Schwarzschild black hole as moving puncture in isotropic coordinates

TL;DR

This paper analyzes stationary 1+log slices of Schwarzschild spacetime in isotropic coordinates to understand the coordinate singularity at the puncture, aiding numerical black hole simulations.

Contribution

It introduces an alternative integration method for isotropic coordinates that simplifies calculations and provides insights into the local behavior near the puncture.

Findings

Certain quantities are well approximated linearly near the puncture

The isotropic radius may have an exponent close to but not exactly one

The method improves understanding of coordinate singularities in black hole simulations

Abstract

The success of the moving puncture method for the numerical simulation of black hole systems can be partially explained by the properties of stationary solutions of the 1+log coordinate condition.
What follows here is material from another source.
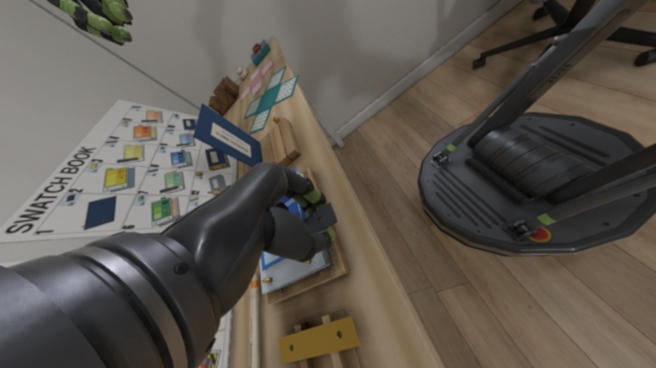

We compute stationary 1+log slices of the Schwarzschild spacetime in isotropic coordinates in order to investigate the coordinate singularity that the numerical methods have to handle at the puncture. We present an alternative integration method to obtain isotropic coordinates that simplifies numerical integration and that gives direct access to a local expansion in the isotropic radius near the puncture. Numerical results have shown that certain quantities are well approximated by a function linear in the isotropic radius near the puncture, while here we show that in some cases the isotropic radius appears with an exponent that is close to but unequal to one.